Saliva is a unique fluid, which is important for normal functioning of the oral cavity. Diabetes mellitus (DM) is a disease of absolute or relative insulin deficiency characterized by insufficient secretion of insulin by pancreatic beta-cells. The diagnosis of diabetes through blood is difficult in children, older adults, debilitated and chronically ill patients, so diagnosis by analysis of saliva can be potentially valuable as collection of saliva is noninvasive, easier and technically insensitive, unlike blood. The aim of the study was to assess the correlation of fasting blood glucose level (FBG) and fasting salivary glucose level (FSG) in diabetic and non-diabetic patients.
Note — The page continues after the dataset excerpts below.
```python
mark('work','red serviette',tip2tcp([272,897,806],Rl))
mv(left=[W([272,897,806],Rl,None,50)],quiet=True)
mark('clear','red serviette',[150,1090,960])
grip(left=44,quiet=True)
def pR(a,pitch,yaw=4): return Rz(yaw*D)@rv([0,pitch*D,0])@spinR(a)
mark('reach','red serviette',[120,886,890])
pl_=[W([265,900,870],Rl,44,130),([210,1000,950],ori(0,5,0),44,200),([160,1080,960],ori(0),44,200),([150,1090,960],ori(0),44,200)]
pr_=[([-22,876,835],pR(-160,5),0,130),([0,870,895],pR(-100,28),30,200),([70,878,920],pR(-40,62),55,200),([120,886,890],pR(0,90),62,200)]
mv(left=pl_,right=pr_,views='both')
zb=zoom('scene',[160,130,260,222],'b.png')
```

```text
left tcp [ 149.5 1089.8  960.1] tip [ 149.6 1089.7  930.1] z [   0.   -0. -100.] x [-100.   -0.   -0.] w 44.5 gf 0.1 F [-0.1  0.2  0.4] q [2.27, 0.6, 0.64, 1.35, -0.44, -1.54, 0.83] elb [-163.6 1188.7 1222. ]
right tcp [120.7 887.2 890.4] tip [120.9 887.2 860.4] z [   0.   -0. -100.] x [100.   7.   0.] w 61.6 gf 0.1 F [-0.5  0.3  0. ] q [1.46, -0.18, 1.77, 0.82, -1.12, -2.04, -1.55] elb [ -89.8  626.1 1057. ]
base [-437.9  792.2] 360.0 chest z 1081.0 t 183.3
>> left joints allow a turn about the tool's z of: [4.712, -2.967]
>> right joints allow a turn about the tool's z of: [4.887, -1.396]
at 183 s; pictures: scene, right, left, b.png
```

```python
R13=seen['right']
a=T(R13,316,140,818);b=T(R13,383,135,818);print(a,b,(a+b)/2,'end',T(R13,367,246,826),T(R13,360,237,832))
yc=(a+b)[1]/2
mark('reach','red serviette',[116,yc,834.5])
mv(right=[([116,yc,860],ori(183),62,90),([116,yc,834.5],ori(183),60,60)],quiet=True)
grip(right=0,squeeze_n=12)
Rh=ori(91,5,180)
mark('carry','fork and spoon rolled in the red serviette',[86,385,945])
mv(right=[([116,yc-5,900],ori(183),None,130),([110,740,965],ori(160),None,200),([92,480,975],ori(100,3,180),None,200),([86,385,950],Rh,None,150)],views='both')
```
Material and methods: A study was conducted in 40 patients who fulfilled the selection criteria. Patients were categorized into 2 groups -20 patients with diabetes mellitus (Group A) and 20 healthy non-diabetic patients (Group B). The fasting blood and unstimulated saliva samples were collected from the patients. These samples were estimated using the glucose oxidase‑peroxidase method.
Results: A statistically significant difference (p=0.0001*) was found between the fasting blood glucose level between the 2 groups with mean FBG level in group A (181.55±12.67) and fasting blood glucose level among group B was 73.59±7.56. The mean FSG was higher in diabetic group (13.43± 3.2) than in non-diabetic group (0.72±0.08). A highly statistically significant correlation was found between fasting salivary glucose and fasting blood glucose in both the groups.
Conclusion: In this study, an attempt has been made to diagnose diabetes mellitus by estimating the salivary glucose level in comparison with serum blood glucose level. On the basis of the findings, it was concluded that salivary glucose levels could serve as a potentially noninvasive adjunct to monitor glycemic control in diabetic patients.